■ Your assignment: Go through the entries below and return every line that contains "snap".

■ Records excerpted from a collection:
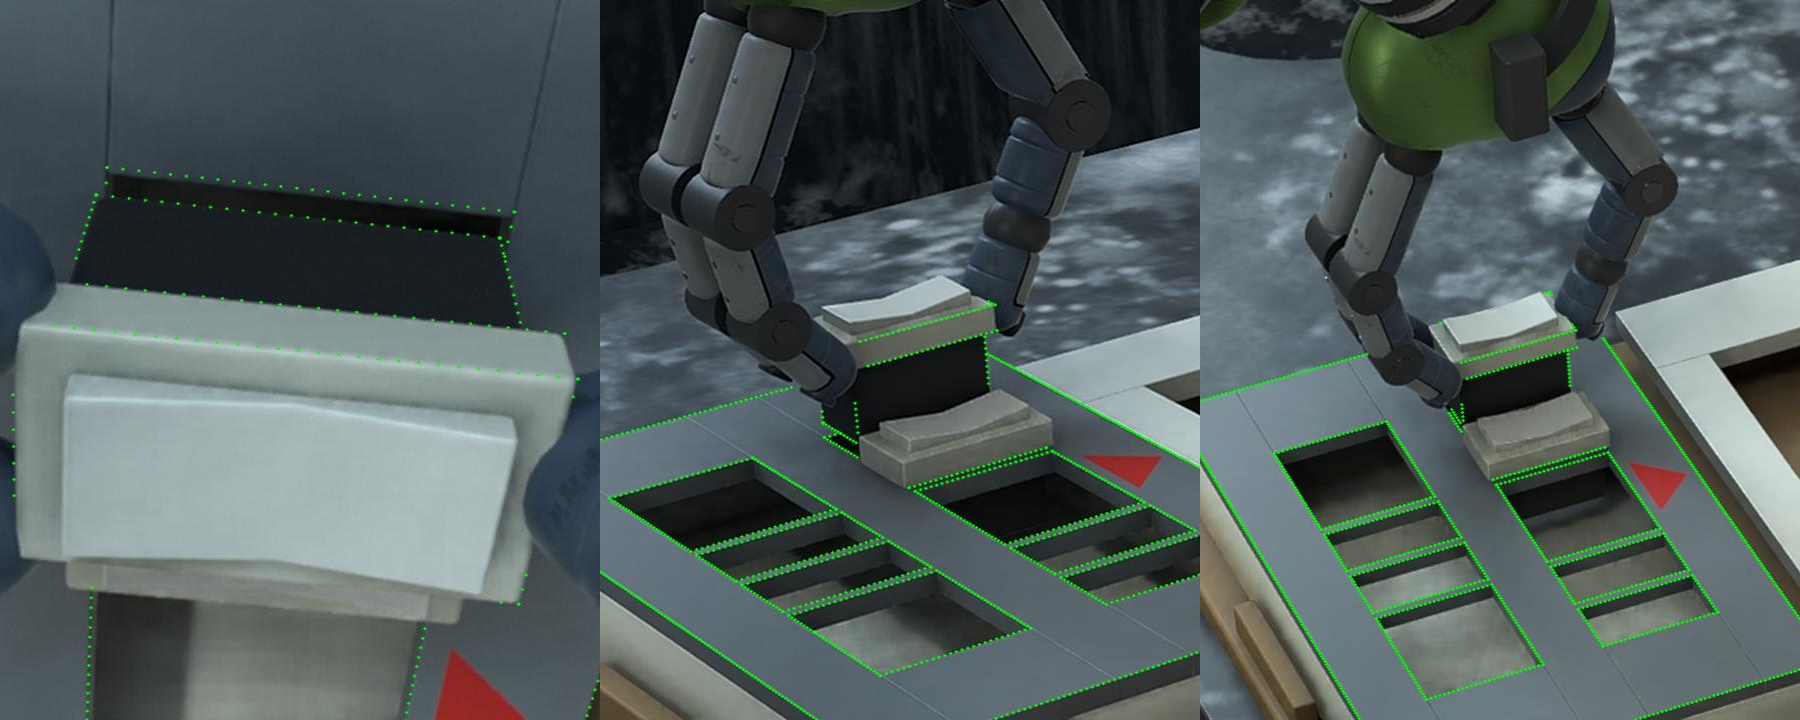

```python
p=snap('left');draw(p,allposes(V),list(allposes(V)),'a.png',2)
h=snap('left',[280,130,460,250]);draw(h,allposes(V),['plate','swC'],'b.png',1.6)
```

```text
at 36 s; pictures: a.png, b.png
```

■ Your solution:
p=snap('left');draw(p,allposes(V),list(allposes(V)),'a.png',2)
h=snap('left',[280,130,460,250]);draw(h,allposes(V),['plate','swC'],'b.png',1.6)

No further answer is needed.